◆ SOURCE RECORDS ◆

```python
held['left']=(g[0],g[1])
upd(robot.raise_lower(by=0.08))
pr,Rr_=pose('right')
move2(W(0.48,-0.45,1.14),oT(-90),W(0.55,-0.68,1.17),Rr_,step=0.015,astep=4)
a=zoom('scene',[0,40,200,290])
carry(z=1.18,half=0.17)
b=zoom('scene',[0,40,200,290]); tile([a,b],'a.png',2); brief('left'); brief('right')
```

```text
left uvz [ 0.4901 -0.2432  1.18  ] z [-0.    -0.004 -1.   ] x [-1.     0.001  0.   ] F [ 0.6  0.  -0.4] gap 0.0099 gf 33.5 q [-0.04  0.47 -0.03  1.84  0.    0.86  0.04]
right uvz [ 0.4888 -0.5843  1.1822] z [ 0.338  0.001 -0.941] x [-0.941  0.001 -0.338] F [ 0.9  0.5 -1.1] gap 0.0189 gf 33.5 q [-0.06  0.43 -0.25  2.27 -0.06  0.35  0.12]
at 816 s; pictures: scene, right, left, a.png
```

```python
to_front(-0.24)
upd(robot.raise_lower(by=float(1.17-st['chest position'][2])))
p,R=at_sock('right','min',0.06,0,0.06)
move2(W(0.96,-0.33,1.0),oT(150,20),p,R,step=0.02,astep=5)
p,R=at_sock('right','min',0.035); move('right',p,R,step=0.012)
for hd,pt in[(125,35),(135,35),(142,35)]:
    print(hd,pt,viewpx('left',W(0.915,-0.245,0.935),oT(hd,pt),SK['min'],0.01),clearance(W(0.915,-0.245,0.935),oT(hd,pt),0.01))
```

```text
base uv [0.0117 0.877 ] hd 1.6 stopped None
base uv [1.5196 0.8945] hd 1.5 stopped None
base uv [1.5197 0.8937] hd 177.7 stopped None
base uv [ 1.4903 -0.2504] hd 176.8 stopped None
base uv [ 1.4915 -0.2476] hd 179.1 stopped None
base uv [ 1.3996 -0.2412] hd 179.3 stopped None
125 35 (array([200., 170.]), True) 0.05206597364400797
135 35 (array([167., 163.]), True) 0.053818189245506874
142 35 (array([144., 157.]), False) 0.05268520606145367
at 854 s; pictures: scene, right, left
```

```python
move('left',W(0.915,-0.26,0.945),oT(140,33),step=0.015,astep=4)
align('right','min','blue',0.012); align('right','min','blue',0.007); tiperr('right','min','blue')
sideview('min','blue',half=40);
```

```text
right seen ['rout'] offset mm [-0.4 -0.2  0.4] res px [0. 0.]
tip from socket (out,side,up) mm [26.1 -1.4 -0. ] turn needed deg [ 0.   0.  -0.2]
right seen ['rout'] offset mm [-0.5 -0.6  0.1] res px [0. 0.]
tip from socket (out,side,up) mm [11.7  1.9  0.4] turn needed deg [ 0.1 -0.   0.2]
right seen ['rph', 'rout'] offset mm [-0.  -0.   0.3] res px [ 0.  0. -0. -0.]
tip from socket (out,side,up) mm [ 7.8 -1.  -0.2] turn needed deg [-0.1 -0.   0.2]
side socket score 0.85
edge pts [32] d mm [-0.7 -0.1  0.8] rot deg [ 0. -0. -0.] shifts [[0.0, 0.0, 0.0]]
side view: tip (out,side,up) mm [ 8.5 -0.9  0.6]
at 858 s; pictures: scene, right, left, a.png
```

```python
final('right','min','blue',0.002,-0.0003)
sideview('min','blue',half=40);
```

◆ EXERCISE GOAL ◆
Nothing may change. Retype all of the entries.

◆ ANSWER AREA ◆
```python
held['left']=(g[0],g[1])
upd(robot.raise_lower(by=0.08))
pr,Rr_=pose('right')
move2(W(0.48,-0.45,1.14),oT(-90),W(0.55,-0.68,1.17),Rr_,step=0.015,astep=4)
a=zoom('scene',[0,40,200,290])
carry(z=1.18,half=0.17)
b=zoom('scene',[0,40,200,290]); tile([a,b],'a.png',2); brief('left'); brief('right')
```

```text
left uvz [ 0.4901 -0.2432  1.18  ] z [-0.    -0.004 -1.   ] x [-1.     0.001  0.   ] F [ 0.6  0.  -0.4] gap 0.0099 gf 33.5 q [-0.04  0.47 -0.03  1.84  0.    0.86  0.04]
right uvz [ 0.4888 -0.5843  1.1822] z [ 0.338  0.001 -0.941] x [-0.941  0.001 -0.338] F [ 0.9  0.5 -1.1] gap 0.0189 gf 33.5 q [-0.06  0.43 -0.25  2.27 -0.06  0.35  0.12]
at 816 s; pictures: scene, right, left, a.png
```

```python
to_front(-0.24)
upd(robot.raise_lower(by=float(1.17-st['chest position'][2])))
p,R=at_sock('right','min',0.06,0,0.06)
move2(W(0.96,-0.33,1.0),oT(150,20),p,R,step=0.02,astep=5)
p,R=at_sock('right','min',0.035); move('right',p,R,step=0.012)
for hd,pt in[(125,35),(135,35),(142,35)]:
    print(hd,pt,viewpx('left',W(0.915,-0.245,0.935),oT(hd,pt),SK['min'],0.01),clearance(W(0.915,-0.245,0.935),oT(hd,pt),0.01))
```

```text
base uv [0.0117 0.877 ] hd 1.6 stopped None
base uv [1.5196 0.8945] hd 1.5 stopped None
base uv [1.5197 0.8937] hd 177.7 stopped None
base uv [ 1.4903 -0.2504] hd 176.8 stopped None
base uv [ 1.4915 -0.2476] hd 179.1 stopped None
base uv [ 1.3996 -0.2412] hd 179.3 stopped None
125 35 (array([200., 170.]), True) 0.05206597364400797
135 35 (array([167., 163.]), True) 0.053818189245506874
142 35 (array([144., 157.]), False) 0.05268520606145367
at 854 s; pictures: scene, right, left
```

```python
move('left',W(0.915,-0.26,0.945),oT(140,33),step=0.015,astep=4)
align('right','min','blue',0.012); align('right','min','blue',0.007); tiperr('right','min','blue')
sideview('min','blue',half=40);
```

```text
right seen ['rout'] offset mm [-0.4 -0.2  0.4] res px [0. 0.]
tip from socket (out,side,up) mm [26.1 -1.4 -0. ] turn needed deg [ 0.   0.  -0.2]
right seen ['rout'] offset mm [-0.5 -0.6  0.1] res px [0. 0.]
tip from socket (out,side,up) mm [11.7  1.9  0.4] turn needed deg [ 0.1 -0.   0.2]
right seen ['rph', 'rout'] offset mm [-0.  -0.   0.3] res px [ 0.  0. -0. -0.]
tip from socket (out,side,up) mm [ 7.8 -1.  -0.2] turn needed deg [-0.1 -0.   0.2]
side socket score 0.85
edge pts [32] d mm [-0.7 -0.1  0.8] rot deg [ 0. -0. -0.] shifts [[0.0, 0.0, 0.0]]
side view: tip (out,side,up) mm [ 8.5 -0.9  0.6]
at 858 s; pictures: scene, right, left, a.png
```

```python
final('right','min','blue',0.002,-0.0003)
sideview('min','blue',half=40);
```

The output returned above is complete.